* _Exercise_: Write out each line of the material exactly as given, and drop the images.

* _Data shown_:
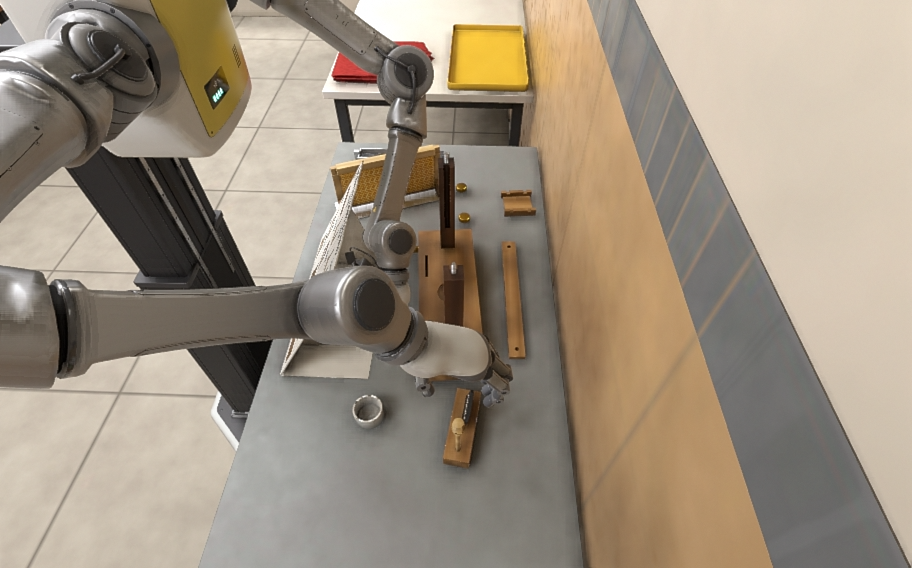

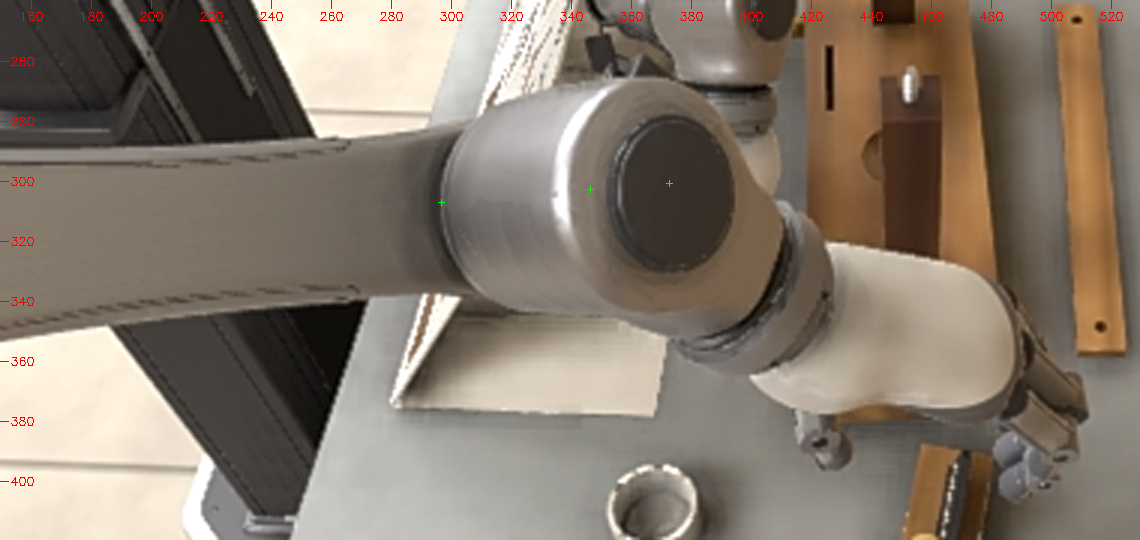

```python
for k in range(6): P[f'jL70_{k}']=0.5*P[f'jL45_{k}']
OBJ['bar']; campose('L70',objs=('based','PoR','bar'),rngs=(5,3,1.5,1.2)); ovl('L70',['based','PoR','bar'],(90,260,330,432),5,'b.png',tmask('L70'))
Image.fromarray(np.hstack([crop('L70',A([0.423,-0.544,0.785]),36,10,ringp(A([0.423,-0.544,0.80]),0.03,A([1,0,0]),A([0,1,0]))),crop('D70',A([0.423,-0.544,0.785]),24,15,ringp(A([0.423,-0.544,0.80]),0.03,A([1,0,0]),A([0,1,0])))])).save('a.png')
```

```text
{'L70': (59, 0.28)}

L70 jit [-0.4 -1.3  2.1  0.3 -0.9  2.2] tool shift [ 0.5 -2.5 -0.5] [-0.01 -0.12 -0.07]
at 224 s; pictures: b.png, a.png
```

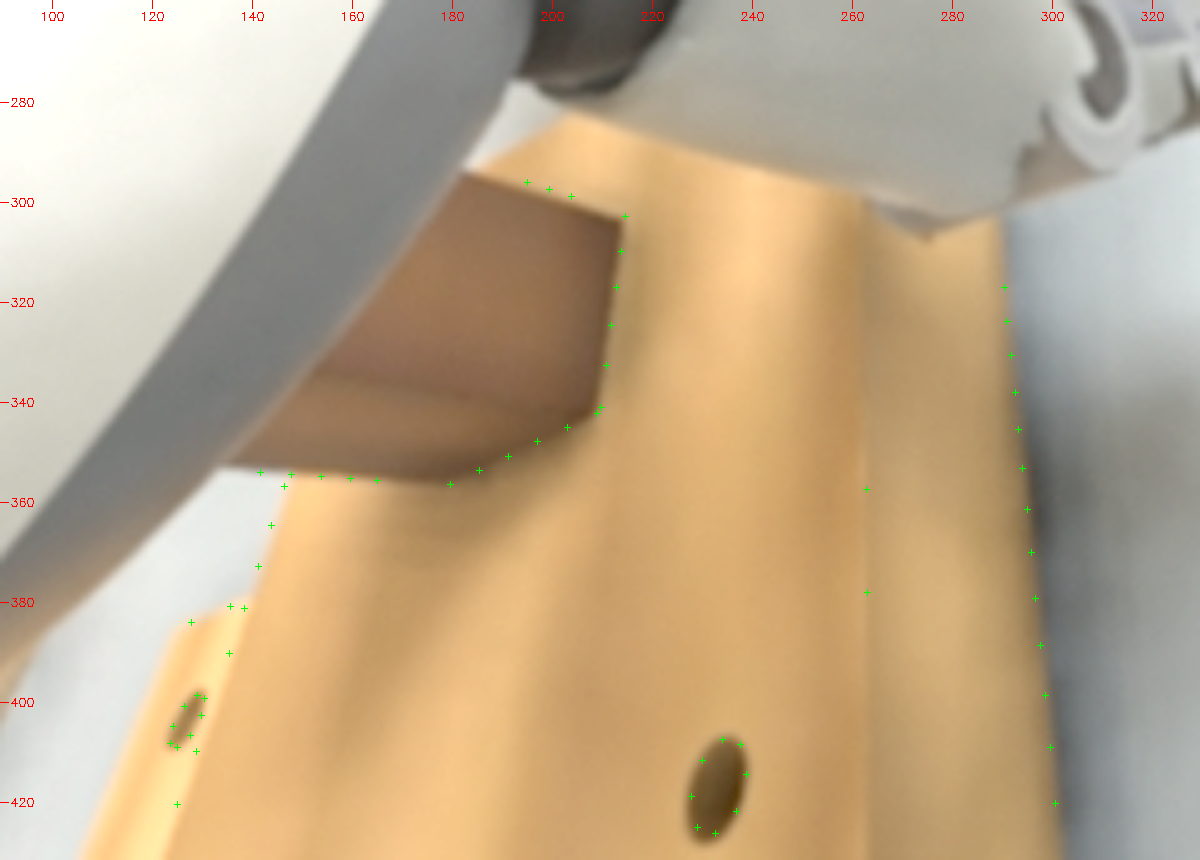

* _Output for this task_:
```python
for k in range(6): P[f'jL70_{k}']=0.5*P[f'jL45_{k}']
OBJ['bar']; campose('L70',objs=('based','PoR','bar'),rngs=(5,3,1.5,1.2)); ovl('L70',['based','PoR','bar'],(90,260,330,432),5,'b.png',tmask('L70'))
Image.fromarray(np.hstack([crop('L70',A([0.423,-0.544,0.785]),36,10,ringp(A([0.423,-0.544,0.80]),0.03,A([1,0,0]),A([0,1,0]))),crop('D70',A([0.423,-0.544,0.785]),24,15,ringp(A([0.423,-0.544,0.80]),0.03,A([1,0,0]),A([0,1,0])))])).save('a.png')
```

```text
{'L70': (59, 0.28)}

L70 jit [-0.4 -1.3  2.1  0.3 -0.9  2.2] tool shift [ 0.5 -2.5 -0.5] [-0.01 -0.12 -0.07]
at 224 s; pictures: b.png, a.png
```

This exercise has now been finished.